Thoughts dump — Software Abstractions

Published on April 15, 2024

Thoughts dump — Software Abstractions

I was given a recommendation for the book Software Abstractions — and a 10-minute reading intrigued me. This weekend, I spent a bit more time dabbling on the topic and tried out some of the examples. This is a dump of what I’ve understood software.

My goal is to be more precise in software modeling. I know from SWE experience at least that defects in software models — how the real world is represented in our systems — results in software complexity. Unnecessary complexity makes our software brittle — easily breaks when changed — which eventually lead to costly migrations, rewrites, or early decommissions.

Despite these concerns, software modeling itself is not usually an area I heavily invest in. I invest a lot in ensuring engineers in my team get as much context as possible through strategic DDD — poor understanding of the context is a ticket to poor modeling. Once a model has been created, I also invest a lot in the team’s ability to refactor — through a high unit test coverage, clean code, YAGNI, and all that good stuff. The modeling process itself, however, is only a creative exercise, usually done in a couple hours. Perhaps mob designing is the only initiative I’ve used to guarantee the output of higher-quality models.

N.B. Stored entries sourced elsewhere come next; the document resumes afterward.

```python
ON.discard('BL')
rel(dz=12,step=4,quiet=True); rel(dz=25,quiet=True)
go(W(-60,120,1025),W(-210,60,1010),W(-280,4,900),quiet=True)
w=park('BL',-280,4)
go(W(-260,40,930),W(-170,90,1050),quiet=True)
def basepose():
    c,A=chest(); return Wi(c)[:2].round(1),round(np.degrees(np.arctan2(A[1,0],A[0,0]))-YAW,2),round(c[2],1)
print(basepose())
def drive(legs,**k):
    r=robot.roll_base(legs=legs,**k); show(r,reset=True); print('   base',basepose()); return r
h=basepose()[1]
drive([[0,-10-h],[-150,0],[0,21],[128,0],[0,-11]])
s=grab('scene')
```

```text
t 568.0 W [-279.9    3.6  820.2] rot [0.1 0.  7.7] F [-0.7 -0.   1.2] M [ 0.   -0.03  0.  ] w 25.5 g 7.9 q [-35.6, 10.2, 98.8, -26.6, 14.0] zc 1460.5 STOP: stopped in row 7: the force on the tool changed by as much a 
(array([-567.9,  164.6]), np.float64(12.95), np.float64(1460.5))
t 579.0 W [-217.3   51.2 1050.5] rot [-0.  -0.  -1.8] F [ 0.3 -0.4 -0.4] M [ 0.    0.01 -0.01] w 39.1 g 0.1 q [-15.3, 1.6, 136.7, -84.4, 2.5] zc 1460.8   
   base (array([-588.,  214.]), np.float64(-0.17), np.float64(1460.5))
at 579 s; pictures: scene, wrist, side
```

The promise of the book to make rigorous the process of software modeling itself intrigues me. The following quote immediately drew my attention:

When you want to rework a constraint in the model, you can ask the analyzer to check that the new and old constraint have the same meaning. This is like using unit tests to check refactoring in code, except that the analyzer typically checks billions of cases, and there are no test suites to write.

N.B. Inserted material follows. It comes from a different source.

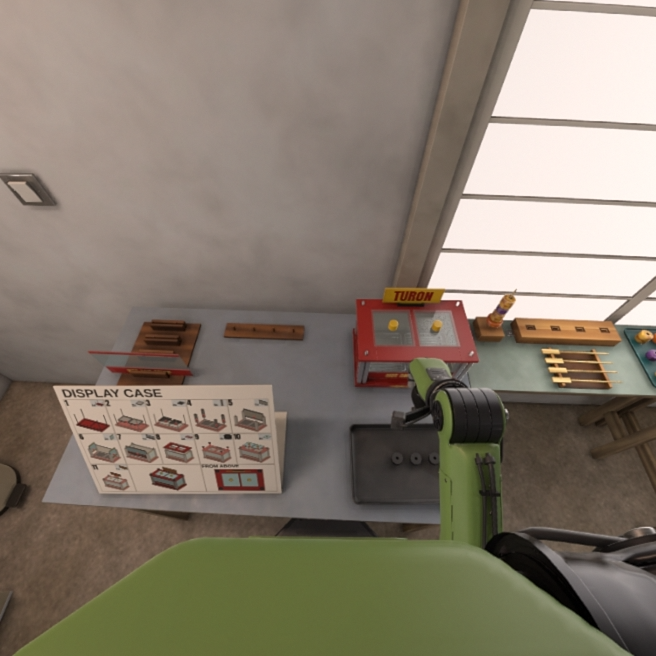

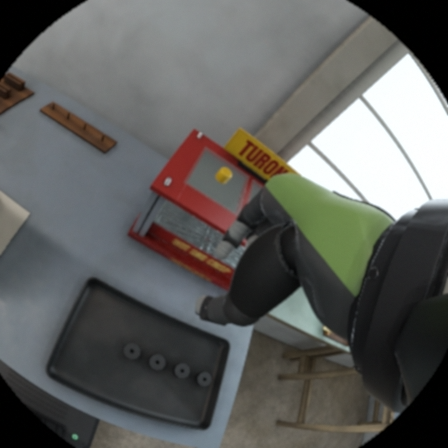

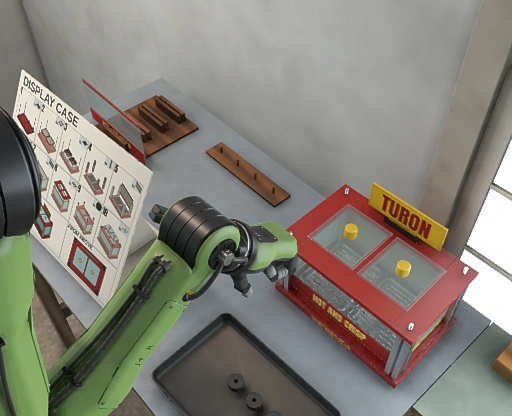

Having been recently introduced to TDD, I experienced how continuously testing the code I write improves the quality and minimizes bloat. If this method could do the same for modeling, it would be a game-changer.

The book presents three things:

  • A logical framework to represent structures formally.
  • A precise modeling language, called Alloy.
  • A simulator, Alloy Analyzer.

The book cuts to chase and immediately introduces a walk-through with Alloy and Alloy analyzer in the first chapter — A Whirlwind Tour. It presents the example of modeling address book. The way the model is fully shaped is similar to TDD, although the book doesn’t stress on being test-first. We add constraints on the basic model as we add predicates or evolve the model properties. Then, we run the simulator against our evolved constraints/model and check if the simulator finds either:

  • any counterexample against an assertion that should stand
  • zero matches of an instance that satisify the model properties for a particular level of depth.

If we find neither issue, we gain confidence that our model is robust — against the constraints we defined. Or we can crank up the “depth” and the simulator will attempt to generate more instances and see if a counterexample is found.

There is no way I can explain the concepts as well as the book, but here is a snippet from the book that I tried:

sig Name, Addr {}
sig Book {
addr: Name ->lone Addr
}
pred show (b: Book) {
// constraints filled given the structure
#b.addr > 1
#Name.(b.addr) > 1

// this constraint is not possible to be fulfilled, since one Name maps to one Address (lone)
some n: Name | #n.(b.addr) > 1
}
pred add(b, newB: Book, n: Name, a: Addr) {
newB.addr = b.addr + n-> a
}

pred showAdd(b, newB: Book, n: Name, a: Addr) {
add [b, newB, n, a] // the book uses () parentheses, but v6.0 of Alloy throws syntax error and works with square bracket instead []
#Name.(newB.addr) > 1
}

// only one of the run will execute, need to comment the other one
run show for 3 but 1 Book // simulate with up to 3 addr instances and 1 book
run showAdd for 3 but 2 Book // simulate up to 3 addr instances and 1 book

The next chapter is however a challenge for me to digest — I am not (or no longer) familiar enough with the notation and math logic to follow along 😆. I would love to learn more interactively and try my own examples, but I found that I know too little of the syntax and the style of modeling to do so. Here’s my failed attempt at modeling a cart/product:

module learning/coratCoret1

sig Quantity {
amount: Int
}
sig Product {}
sig Cart {
item: Product ->lone Quantity
}

pred show(c: Cart) {
#c.item > 1
#Product.(c.item) > 1
}

pred addOne(c, cnew: Cart, p: Product, q: Quantity) {
let existingQuantity = c.item. |
cnew.item = (c.item - p->existingQuantity) + p->(existingQuantity + q)
}

run addOne for 3 but 1 Cart

I want to model a combined quantity when a product is added to the cart and the product is already in the cart. But I can’t get the syntax right so far — and I doubt I should be representing the amount as Int.

This is as far as I go for now. My current impression is still that this should be very useful in areas where we need to ensure minimum modeling issues (i.e. almost all modeling past a certain scale haha). Once a precise ubiquitous language is starting to take shape, I imagine engineers can use this approach to provide incredibly rapid feedback to product teams about what edge cases/counterexamples might arise in a design.